Michael Erdemann: Bei 86 Kilo und einer Körpergröße von 1,88 Meter komme ich auf einen BMI von 25. Aber auch bei uns in den Geschäftsräumen der Barmer GEK gibt es Raucher und auch Leute mit einem Body-Mass-Index eher in Richtung 30. Wir können den Menschen nichts vorschreiben. Wir haben die Initiative, sich daran zu erinnern, fünf Mal am Tag Gemüse zu essen. Das nimmt man sich vor, doch irgendwann ist dann der Alltag wieder da.

Zum Glück gibt es ja keine Pflicht, gesund zu leben ...

Nein, das wollen wir auch nicht. Das muss eine Gesellschaft aushalten. Wir sind eine Solidargemeinschaft, wo die Schwächsten profitieren sollen. Als Krankenkassen müssen wir gucken, wie wir das zum Laufen kriegen. Wir haben mittlerweile einen Jahresetat von über 30 Milliarden Euro – mehr als Lufthansa oder TUI. Vor zwei Jahren waren es noch 24 Milliarden. Das zeigt, wie stark die Kosten in die Höhe gehen.

Ab 2016 gilt das neue Präventionsgesetz. Was bringt das?
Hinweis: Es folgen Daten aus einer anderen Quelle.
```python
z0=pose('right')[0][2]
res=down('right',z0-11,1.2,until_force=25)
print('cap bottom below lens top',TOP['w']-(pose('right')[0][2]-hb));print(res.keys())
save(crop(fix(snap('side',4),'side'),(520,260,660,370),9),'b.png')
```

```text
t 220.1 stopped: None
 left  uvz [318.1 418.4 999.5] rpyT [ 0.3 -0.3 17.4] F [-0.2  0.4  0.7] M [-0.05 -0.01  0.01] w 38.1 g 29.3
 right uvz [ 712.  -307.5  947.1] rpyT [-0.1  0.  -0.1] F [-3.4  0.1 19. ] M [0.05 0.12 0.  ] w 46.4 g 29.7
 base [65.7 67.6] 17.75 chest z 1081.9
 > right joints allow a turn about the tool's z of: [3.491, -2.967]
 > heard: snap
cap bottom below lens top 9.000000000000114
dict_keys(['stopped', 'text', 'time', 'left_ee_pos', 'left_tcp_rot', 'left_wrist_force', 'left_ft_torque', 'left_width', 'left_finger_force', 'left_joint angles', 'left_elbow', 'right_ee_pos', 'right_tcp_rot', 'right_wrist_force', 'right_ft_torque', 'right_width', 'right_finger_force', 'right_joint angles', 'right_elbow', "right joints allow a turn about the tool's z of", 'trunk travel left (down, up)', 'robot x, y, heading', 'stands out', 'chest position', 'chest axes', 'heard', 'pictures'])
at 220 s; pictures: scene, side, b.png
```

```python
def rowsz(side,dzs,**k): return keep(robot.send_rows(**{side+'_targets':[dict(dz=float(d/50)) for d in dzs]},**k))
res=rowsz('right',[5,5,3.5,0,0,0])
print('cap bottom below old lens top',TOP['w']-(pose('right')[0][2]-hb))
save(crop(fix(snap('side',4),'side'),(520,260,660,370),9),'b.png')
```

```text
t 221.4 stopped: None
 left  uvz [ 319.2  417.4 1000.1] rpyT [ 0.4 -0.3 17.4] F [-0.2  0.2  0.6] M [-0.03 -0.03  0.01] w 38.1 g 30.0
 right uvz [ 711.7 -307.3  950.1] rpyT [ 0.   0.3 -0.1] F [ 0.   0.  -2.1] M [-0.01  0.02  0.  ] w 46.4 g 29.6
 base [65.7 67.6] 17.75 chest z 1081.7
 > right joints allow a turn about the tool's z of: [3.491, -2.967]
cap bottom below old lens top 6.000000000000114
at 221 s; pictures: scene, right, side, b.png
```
Insgesamt steht mehr Geld für Prävention zur Verfügung. Die Krankenkassen erhalten jährlich sieben Euro pro Versichertem, speziell für Selbsthilfegruppen zum Beispiel 1,05 Euro.

Was plant die Barmer?

Wir wollen unter anderem die Vorsorge nachhaltiger gestalten. Viele Kinder nehmen zur Überprüfung ihrer Entwicklung noch an Vorsorge-Programmen teil, mit zunehmendem Alter aber wird das weniger. Da müssen wir etwas tun. Mit Kooperationspartnern haben wir unter anderem die „Aktion Mütze“ entwickelt.

Worum geht es da?

Um Prävention von Kopfschmerzen: Die zählen zu den häufigsten Schmerzsymptomen bei Kindern und Jugendlichen. Es muss aber auch weiterhin darum gehen, die Chancengleichheit von Kindern zu fördern.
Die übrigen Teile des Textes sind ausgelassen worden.